Le borse europee sono rimaste apatiche fino a venerdì. Nell'ultima seduta della settimana gli investitori non hanno resistito alla tentazione di imitare l'America, gli indici azionari sono schizzati al rialzo e hanno raggiunto dei nuovi massimi di periodo. La rottura al rialzo non é però convincente - l'Eurostoxx50 il 2 gennaio ha toccato un massimo a 3801 punti - il 9 gennaio ha raggiunto i 3807 punti - venerdì é salito su un nuovo massimo annuale a 3813 punti e ha chiuso a 3808 punti (+0.90%) - nel dopo borsa l'indice si é fermato alle 22.00 a 3812 punti. Ovviamente un nuovo massimo di periodo é un segnale inequivocabile di rialzo - bisogna però ammettere che finora i progressi sono modesti.

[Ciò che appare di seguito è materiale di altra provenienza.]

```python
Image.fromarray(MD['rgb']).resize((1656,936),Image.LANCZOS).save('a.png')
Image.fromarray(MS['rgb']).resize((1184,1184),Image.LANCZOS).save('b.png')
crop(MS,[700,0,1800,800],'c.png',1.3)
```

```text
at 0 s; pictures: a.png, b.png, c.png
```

L'Europa sembra salire a fatica e solo trainata dall'America - settimana scorsa la sottoperformance é stata evidente. Se l'America correggesse state sicuri che in Europa ci sarebbe un tonfo malgrado che gli indicatori tecnici non mandano segnali d'allarme come in America. Venerdì solo la svizzera (SMI +1.39% a 10841 punti, nuovo record storico) ha ritrovato la sua forza e la sua conosciuta e inspiegabile correlazione con l'S&P500 - le performances settimanali dei due indici sono simili.

Venerdì Wall Street ha copiato la seduta di giovedì - apertura in gap up, apatia e oscillazione in laterale in soli 8 punti e balzo finale su un nuovo massimo storico. Sembra che qualsiasi cosa succeda gli investitori si comportano sempre alla stessa maniera - il grafico da ottobre é una lina retta che punta verso l'alto e che ci ha obbligato già alcune volte ad adattare l'immagine sullo schermo.
L'S&P500 ha aperto in gap up a 3322 punti - per gran parte della giornata é oscillato tra i 3318 ed i 3326 punti - sul finale é salito fino a 3329.88 punti (nuovo record) e ha chiuso a 3329.62 punti (+0.39%). La tecnologia ha sovraperformato (Nasdaq100 +0.53% a 9173 punti) ma la vera stella della giornata sono state le PMI (Russell2000/RUT +1.02%). Per dovere di cronaca segnaliamo che il DJ Transportation ha perso il -0.23% ma evitiamo commenti negativi che si perdono nel vuoto. La seduta al NYSE é stata positiva (ma non in maniera convincente...) con A/D a 3819 su 3561, NH/NL a 1154 su 232 e volume relativo a 1.1. Il sentiment rimane euforico - ne abbiamo già parlato.
La tendenza di fondo della borsa americana é al rialzo con il 78.0% dei titoli sopra la SMA a 30 giorni ed il Bulllish Percent Index sul NYSE a 69.77 - adesso prevediamo una correzione di medio periodo e non l'inizio di un ribasso o un bear market.

Vediamo se settimana prossima cambia qualcosa - ormai questa corsa in solitaria della borsa americana senza il sostegno delle altre borse, dei tassi d'interesse e dei prezzi delle materie prime sta diventando assurda.